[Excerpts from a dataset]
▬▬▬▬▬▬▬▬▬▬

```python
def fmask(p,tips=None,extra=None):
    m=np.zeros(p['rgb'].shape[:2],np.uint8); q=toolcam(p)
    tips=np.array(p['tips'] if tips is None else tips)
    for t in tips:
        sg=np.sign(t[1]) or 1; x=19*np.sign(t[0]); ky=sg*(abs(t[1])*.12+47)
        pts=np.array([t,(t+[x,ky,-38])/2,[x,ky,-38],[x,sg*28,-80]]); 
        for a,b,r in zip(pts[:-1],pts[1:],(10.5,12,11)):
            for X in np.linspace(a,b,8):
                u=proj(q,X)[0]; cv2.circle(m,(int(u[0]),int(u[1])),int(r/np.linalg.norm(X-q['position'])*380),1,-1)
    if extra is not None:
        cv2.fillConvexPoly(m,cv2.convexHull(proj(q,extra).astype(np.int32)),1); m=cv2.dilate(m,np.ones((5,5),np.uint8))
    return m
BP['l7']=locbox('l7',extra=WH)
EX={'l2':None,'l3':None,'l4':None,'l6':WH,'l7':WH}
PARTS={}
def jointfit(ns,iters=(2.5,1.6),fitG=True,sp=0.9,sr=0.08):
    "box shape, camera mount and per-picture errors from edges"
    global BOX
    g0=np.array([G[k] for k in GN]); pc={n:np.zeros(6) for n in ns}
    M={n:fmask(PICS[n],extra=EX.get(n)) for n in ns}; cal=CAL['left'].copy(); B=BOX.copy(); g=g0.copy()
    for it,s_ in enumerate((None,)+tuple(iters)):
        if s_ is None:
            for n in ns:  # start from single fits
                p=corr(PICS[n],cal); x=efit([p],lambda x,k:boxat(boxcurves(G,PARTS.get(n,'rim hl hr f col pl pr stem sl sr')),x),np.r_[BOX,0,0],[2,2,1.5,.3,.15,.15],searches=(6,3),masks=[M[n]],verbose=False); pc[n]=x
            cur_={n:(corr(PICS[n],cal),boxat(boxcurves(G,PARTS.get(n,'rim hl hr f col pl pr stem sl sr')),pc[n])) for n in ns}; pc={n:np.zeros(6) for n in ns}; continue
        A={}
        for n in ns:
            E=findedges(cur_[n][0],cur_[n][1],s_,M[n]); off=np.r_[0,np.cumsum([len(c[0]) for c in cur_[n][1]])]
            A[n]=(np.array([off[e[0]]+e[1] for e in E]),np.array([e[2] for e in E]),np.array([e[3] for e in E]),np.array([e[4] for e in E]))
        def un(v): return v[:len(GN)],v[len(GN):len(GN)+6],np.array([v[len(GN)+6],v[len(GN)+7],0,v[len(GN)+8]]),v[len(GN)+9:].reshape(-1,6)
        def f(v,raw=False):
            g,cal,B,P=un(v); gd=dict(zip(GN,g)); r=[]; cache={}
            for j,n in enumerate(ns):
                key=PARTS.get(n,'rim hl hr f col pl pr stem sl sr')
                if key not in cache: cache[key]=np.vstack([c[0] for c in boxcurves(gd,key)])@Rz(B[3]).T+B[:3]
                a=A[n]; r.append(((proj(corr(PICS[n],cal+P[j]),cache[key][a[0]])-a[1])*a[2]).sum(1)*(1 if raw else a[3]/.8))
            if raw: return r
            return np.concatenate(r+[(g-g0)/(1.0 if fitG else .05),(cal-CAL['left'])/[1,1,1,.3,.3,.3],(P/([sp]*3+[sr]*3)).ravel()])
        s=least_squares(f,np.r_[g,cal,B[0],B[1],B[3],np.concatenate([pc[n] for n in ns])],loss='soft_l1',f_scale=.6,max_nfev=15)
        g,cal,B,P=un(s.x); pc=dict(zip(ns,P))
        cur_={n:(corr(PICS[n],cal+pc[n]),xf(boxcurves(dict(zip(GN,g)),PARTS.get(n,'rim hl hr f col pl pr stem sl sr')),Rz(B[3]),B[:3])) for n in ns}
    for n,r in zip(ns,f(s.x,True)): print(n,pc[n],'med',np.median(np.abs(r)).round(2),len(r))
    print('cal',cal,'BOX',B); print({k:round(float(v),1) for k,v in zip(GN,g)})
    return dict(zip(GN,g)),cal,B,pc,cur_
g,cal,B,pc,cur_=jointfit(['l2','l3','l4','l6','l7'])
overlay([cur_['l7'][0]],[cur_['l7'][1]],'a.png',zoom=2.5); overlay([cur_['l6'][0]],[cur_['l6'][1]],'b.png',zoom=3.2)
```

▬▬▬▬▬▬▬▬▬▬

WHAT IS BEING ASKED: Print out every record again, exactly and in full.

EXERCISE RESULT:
```python
def fmask(p,tips=None,extra=None):
    m=np.zeros(p['rgb'].shape[:2],np.uint8); q=toolcam(p)
    tips=np.array(p['tips'] if tips is None else tips)
    for t in tips:
        sg=np.sign(t[1]) or 1; x=19*np.sign(t[0]); ky=sg*(abs(t[1])*.12+47)
        pts=np.array([t,(t+[x,ky,-38])/2,[x,ky,-38],[x,sg*28,-80]]); 
        for a,b,r in zip(pts[:-1],pts[1:],(10.5,12,11)):
            for X in np.linspace(a,b,8):
                u=proj(q,X)[0]; cv2.circle(m,(int(u[0]),int(u[1])),int(r/np.linalg.norm(X-q['position'])*380),1,-1)
    if extra is not None:
        cv2.fillConvexPoly(m,cv2.convexHull(proj(q,extra).astype(np.int32)),1); m=cv2.dilate(m,np.ones((5,5),np.uint8))
    return m
BP['l7']=locbox('l7',extra=WH)
EX={'l2':None,'l3':None,'l4':None,'l6':WH,'l7':WH}
PARTS={}
def jointfit(ns,iters=(2.5,1.6),fitG=True,sp=0.9,sr=0.08):
    "box shape, camera mount and per-picture errors from edges"
    global BOX
    g0=np.array([G[k] for k in GN]); pc={n:np.zeros(6) for n in ns}
    M={n:fmask(PICS[n],extra=EX.get(n)) for n in ns}; cal=CAL['left'].copy(); B=BOX.copy(); g=g0.copy()
    for it,s_ in enumerate((None,)+tuple(iters)):
        if s_ is None:
            for n in ns:  # start from single fits
                p=corr(PICS[n],cal); x=efit([p],lambda x,k:boxat(boxcurves(G,PARTS.get(n,'rim hl hr f col pl pr stem sl sr')),x),np.r_[BOX,0,0],[2,2,1.5,.3,.15,.15],searches=(6,3),masks=[M[n]],verbose=False); pc[n]=x
            cur_={n:(corr(PICS[n],cal),boxat(boxcurves(G,PARTS.get(n,'rim hl hr f col pl pr stem sl sr')),pc[n])) for n in ns}; pc={n:np.zeros(6) for n in ns}; continue
        A={}
        for n in ns:
            E=findedges(cur_[n][0],cur_[n][1],s_,M[n]); off=np.r_[0,np.cumsum([len(c[0]) for c in cur_[n][1]])]
            A[n]=(np.array([off[e[0]]+e[1] for e in E]),np.array([e[2] for e in E]),np.array([e[3] for e in E]),np.array([e[4] for e in E]))
        def un(v): return v[:len(GN)],v[len(GN):len(GN)+6],np.array([v[len(GN)+6],v[len(GN)+7],0,v[len(GN)+8]]),v[len(GN)+9:].reshape(-1,6)
        def f(v,raw=False):
            g,cal,B,P=un(v); gd=dict(zip(GN,g)); r=[]; cache={}
            for j,n in enumerate(ns):
                key=PARTS.get(n,'rim hl hr f col pl pr stem sl sr')
                if key not in cache: cache[key]=np.vstack([c[0] for c in boxcurves(gd,key)])@Rz(B[3]).T+B[:3]
                a=A[n]; r.append(((proj(corr(PICS[n],cal+P[j]),cache[key][a[0]])-a[1])*a[2]).sum(1)*(1 if raw else a[3]/.8))
            if raw: return r
            return np.concatenate(r+[(g-g0)/(1.0 if fitG else .05),(cal-CAL['left'])/[1,1,1,.3,.3,.3],(P/([sp]*3+[sr]*3)).ravel()])
        s=least_squares(f,np.r_[g,cal,B[0],B[1],B[3],np.concatenate([pc[n] for n in ns])],loss='soft_l1',f_scale=.6,max_nfev=15)
        g,cal,B,P=un(s.x); pc=dict(zip(ns,P))
        cur_={n:(corr(PICS[n],cal+pc[n]),xf(boxcurves(dict(zip(GN,g)),PARTS.get(n,'rim hl hr f col pl pr stem sl sr')),Rz(B[3]),B[:3])) for n in ns}
    for n,r in zip(ns,f(s.x,True)): print(n,pc[n],'med',np.median(np.abs(r)).round(2),len(r))
    print('cal',cal,'BOX',B); print({k:round(float(v),1) for k,v in zip(GN,g)})
    return dict(zip(GN,g)),cal,B,pc,cur_
g,cal,B,pc,cur_=jointfit(['l2','l3','l4','l6','l7'])
overlay([cur_['l7'][0]],[cur_['l7'][1]],'a.png',zoom=2.5); overlay([cur_['l6'][0]],[cur_['l6'][1]],'b.png',zoom=3.2)
```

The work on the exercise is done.